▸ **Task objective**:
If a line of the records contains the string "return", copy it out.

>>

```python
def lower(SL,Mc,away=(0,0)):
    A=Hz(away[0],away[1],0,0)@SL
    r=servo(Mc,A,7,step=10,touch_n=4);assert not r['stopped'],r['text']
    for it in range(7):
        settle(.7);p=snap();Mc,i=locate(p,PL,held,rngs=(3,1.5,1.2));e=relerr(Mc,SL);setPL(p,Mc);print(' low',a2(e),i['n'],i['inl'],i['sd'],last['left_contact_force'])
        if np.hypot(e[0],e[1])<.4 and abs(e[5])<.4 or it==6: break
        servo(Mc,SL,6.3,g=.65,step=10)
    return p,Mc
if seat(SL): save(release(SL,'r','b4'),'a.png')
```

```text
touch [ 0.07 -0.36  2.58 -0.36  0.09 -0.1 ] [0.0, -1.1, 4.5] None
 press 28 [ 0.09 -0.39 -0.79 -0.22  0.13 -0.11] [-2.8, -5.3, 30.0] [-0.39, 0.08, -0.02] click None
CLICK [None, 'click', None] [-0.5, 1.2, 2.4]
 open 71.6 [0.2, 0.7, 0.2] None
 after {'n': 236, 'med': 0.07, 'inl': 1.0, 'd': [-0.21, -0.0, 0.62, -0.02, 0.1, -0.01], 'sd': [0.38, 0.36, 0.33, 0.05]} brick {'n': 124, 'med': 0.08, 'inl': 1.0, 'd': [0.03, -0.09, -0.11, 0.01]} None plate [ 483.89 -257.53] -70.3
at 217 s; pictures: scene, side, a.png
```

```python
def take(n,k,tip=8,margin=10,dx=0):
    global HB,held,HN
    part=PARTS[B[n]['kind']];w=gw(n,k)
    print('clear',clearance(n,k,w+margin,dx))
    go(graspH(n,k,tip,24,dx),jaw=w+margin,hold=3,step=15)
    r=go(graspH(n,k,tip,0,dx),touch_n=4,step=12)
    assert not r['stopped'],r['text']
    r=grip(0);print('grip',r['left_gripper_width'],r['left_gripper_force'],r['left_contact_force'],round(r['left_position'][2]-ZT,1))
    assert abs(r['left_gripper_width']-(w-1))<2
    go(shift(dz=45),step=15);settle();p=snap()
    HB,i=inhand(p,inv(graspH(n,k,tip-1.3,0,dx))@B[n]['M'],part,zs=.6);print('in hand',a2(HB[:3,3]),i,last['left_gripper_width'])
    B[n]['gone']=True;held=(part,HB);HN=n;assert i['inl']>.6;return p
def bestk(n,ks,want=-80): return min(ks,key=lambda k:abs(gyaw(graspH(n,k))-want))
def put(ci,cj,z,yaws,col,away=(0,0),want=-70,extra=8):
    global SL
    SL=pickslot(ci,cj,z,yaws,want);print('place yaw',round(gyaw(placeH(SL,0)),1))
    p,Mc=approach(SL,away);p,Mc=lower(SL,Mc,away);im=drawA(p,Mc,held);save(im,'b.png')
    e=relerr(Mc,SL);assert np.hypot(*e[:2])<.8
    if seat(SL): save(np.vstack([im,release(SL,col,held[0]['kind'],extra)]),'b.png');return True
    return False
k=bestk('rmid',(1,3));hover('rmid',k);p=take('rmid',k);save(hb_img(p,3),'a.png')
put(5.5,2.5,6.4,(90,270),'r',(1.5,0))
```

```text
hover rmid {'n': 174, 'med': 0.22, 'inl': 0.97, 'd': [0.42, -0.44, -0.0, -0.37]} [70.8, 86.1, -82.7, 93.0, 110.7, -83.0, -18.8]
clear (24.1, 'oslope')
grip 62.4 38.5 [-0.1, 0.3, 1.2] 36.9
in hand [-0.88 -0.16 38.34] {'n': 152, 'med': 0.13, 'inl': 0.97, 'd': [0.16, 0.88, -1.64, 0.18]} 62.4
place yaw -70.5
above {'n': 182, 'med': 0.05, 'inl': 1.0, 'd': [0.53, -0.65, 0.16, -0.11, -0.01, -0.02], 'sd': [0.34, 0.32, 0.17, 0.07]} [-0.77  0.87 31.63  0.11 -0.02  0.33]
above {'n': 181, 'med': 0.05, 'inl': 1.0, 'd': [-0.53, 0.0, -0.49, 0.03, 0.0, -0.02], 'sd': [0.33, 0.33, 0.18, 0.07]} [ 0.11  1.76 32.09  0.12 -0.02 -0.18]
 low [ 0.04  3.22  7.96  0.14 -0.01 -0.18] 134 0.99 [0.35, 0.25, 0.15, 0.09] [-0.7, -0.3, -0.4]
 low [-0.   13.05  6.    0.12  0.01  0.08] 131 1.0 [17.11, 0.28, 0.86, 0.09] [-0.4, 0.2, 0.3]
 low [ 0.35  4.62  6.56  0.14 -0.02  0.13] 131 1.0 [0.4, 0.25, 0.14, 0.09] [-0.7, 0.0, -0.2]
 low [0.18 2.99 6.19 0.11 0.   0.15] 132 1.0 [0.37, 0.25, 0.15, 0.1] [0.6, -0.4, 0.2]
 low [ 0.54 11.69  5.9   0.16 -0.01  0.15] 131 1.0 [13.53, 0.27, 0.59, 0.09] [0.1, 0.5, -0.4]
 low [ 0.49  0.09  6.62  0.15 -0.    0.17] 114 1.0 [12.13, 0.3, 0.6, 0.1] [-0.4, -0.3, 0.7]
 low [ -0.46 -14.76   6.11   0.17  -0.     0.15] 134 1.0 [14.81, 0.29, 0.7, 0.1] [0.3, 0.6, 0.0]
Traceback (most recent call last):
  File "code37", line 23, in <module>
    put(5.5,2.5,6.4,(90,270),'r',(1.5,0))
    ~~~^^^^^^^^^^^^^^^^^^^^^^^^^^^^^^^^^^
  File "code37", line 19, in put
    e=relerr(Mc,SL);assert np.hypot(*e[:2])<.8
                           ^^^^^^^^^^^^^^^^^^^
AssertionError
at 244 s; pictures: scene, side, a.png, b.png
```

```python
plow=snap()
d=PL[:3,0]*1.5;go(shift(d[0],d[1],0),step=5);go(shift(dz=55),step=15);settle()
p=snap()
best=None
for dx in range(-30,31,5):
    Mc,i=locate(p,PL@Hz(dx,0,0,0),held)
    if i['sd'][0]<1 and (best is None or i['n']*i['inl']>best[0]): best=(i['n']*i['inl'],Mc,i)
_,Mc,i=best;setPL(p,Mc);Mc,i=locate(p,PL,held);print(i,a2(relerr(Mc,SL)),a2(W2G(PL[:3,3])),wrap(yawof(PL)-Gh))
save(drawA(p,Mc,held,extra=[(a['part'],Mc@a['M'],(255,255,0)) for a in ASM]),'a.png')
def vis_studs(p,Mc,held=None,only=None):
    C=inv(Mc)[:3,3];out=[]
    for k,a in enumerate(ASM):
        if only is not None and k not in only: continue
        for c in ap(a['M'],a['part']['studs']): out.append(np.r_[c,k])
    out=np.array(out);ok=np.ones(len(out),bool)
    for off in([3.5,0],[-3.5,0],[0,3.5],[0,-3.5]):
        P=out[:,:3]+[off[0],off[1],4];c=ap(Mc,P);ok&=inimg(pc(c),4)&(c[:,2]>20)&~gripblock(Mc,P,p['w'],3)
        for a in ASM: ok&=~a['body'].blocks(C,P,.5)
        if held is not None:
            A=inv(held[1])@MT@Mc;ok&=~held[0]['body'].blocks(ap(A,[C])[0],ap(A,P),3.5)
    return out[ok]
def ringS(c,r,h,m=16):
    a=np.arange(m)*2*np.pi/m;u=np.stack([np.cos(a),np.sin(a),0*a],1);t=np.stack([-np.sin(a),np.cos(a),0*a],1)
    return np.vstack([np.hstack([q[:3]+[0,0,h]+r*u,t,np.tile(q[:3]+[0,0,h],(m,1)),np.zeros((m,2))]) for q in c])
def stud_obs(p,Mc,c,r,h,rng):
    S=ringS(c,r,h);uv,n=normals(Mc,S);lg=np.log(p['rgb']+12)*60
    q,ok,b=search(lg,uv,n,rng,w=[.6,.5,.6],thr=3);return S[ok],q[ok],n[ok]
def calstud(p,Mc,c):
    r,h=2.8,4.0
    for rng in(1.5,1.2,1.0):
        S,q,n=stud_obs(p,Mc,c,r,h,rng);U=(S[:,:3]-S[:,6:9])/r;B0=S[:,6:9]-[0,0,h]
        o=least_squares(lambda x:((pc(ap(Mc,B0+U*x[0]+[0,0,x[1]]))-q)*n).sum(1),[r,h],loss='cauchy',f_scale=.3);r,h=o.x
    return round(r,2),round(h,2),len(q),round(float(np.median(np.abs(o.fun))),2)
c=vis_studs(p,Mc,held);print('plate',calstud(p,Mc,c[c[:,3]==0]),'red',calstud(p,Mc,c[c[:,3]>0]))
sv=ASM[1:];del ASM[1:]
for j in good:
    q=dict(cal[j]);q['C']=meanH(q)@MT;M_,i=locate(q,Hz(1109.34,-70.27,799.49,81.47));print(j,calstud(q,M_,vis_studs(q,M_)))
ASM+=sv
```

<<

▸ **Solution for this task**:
    return p,Mc
    B[n]['gone']=True;held=(part,HB);HN=n;assert i['inl']>.6;return p
def bestk(n,ks,want=-80): return min(ks,key=lambda k:abs(gyaw(graspH(n,k))-want))
    if seat(SL): save(np.vstack([im,release(SL,col,held[0]['kind'],extra)]),'b.png');return True
    return False
    return out[ok]
    return np.vstack([np.hstack([q[:3]+[0,0,h]+r*u,t,np.tile(q[:3]+[0,0,h],(m,1)),np.zeros((m,2))]) for q in c])
    q,ok,b=search(lg,uv,n,rng,w=[.6,.5,.6],thr=3);return S[ok],q[ok],n[ok]
    return round(r,2),round(h,2),len(q),round(float(np.median(np.abs(o.fun))),2)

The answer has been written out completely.